As we stated in the Introduction the main goal of the present work is to test the proposal [3] by searching for the radio signals in frequency band \(\nu \in \) (0.5–200) MHz which must be synchronized with the TA bursts. Such test would unambiguously support or refute the proposal (interpreting TA bursts as the AQN events) as the radio signals due to the AQN annihilation events can be easily discriminated from conventional radio pulses which always accompany the thunderstorm. This is precisely the goal of this work: we want to eliminate all common objections which essentially state that a thunderstorm is very complicated systemFootnote 7 such that everything is possible, including TA bursts as a result of flashes. The proposal of the present work is to study the radio signals in frequency band \(\nu \in \) (0.5–200) MHz. The corresponding results would unambiguously answer these rhetoric questions, see Sect. 8 with more comments on this.

Now we summarize the results of our studies. As we argued at the very end of previous Sect. 7 the \({\mathscr {E}}\)-type radiation plays the dominant role in radio emission. The corresponding results have been summarized at the very end of Sect. 5 where it has been argued that the radio pulse can be recorded if proper instruments are designed and built at the TASD site. The pulse must be synchronized with TASD bursts. Such a signal cannot be confused with any other spurious and noise signals as a result of this synchronization. Therefore, observing (not observing) such synchronized signals can confirm, substantiate or refute our proposal. We further argued in Sect. 8 that the AQN-induced radio signals can be easily discriminated from the pulses generated by the thunderstorm lightning events.

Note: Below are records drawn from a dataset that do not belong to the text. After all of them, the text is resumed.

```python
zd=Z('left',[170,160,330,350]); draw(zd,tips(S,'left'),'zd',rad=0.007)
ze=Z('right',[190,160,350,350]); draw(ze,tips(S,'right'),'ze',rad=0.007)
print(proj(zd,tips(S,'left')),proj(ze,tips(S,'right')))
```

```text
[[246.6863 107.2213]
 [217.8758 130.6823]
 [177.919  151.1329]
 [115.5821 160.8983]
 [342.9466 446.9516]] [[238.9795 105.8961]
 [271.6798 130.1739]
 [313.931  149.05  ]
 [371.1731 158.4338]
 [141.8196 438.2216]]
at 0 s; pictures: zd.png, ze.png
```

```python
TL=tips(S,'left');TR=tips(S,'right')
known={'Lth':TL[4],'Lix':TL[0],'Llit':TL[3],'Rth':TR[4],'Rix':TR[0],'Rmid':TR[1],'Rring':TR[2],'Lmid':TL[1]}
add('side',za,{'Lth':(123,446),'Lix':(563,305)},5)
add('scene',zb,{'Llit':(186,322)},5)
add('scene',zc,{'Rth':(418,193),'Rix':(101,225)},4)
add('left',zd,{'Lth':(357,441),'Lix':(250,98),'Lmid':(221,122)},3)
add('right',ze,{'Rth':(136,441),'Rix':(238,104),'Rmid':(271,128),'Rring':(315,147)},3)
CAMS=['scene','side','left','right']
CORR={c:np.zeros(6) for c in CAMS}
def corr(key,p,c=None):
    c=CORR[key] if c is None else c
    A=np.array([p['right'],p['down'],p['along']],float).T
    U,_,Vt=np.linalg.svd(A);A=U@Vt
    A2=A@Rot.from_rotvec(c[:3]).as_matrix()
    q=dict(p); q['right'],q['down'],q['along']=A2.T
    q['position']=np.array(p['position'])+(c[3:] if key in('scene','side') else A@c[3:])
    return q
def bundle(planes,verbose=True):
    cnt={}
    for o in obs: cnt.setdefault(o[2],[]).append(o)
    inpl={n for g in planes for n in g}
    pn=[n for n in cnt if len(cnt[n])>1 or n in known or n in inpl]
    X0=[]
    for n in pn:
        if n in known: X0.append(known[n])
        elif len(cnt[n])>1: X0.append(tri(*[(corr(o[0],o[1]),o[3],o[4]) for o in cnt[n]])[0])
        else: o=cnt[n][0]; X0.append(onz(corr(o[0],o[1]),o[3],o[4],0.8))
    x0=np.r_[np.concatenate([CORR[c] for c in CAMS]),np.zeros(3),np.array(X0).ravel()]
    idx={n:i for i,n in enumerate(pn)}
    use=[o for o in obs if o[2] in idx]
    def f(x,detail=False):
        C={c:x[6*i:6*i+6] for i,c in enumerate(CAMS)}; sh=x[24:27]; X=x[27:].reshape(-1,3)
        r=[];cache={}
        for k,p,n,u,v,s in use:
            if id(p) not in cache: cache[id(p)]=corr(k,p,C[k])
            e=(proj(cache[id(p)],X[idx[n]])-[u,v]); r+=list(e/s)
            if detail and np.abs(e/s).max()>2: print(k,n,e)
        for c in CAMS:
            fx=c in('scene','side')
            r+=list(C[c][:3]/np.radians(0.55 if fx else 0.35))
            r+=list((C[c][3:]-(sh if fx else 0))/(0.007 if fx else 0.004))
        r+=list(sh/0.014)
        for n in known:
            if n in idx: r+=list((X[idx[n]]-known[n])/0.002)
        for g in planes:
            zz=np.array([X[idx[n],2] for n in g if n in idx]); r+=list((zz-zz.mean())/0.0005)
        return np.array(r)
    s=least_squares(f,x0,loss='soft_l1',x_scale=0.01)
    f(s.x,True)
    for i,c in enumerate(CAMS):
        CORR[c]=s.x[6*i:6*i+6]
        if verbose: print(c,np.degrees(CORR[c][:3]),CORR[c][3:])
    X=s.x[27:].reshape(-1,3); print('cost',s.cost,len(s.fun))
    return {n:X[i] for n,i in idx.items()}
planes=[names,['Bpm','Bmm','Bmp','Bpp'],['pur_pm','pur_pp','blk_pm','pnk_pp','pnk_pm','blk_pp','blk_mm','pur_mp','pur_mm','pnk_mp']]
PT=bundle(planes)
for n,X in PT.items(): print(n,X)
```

One should comment here that the strength (26) of the amplitude \(|\mathbf {E}|\) on the level \(20~\hbox {mV}/\hbox {m}\) with the duration time of the radio pulse on the scale \(\sim 0.3\, \upmu \hbox {s}\) could be recorded with existing technology as discussed in [40] in application to thunderstorm lightning events where wide-band radio interferometry (0.1–30 MHz) has been used to detect such short signals with amplitudes of electric field on the level \(10^2~\hbox {mV}/\hbox {m}\), which is very close to what is required for the purposes of the present work. Therefore, the predicted radio signals (26) can be in principle measured if proper instruments are designed and built at the TASD site.

Furthermore, the short radio pulses can be, in principle, recorded by any (sufficiently sensitive) radio telescope outside of the TASD site as the corresponding radio pulses will be emitted in form of the clustering events, similar to TA-bursts. Such clusters of individual short radio pulses can be discriminated from any spurious signals representing the radio noise. It can be also discriminated from radio emission occurring as a result of the thunderstorm lightning events as argued in Sect. 8.

Our present proposal suggests that the TA bursts with very unusual features will be synchronized with radio pulses. If this synchronization is observed and the interpretation of TA bursts as the AQN annihilation events is confirmed by future studies it would be the direct (non-gravitational) evidence which reveals the nature of the DM, in contrast with large number of indirect hints mentioned in Sect. 2.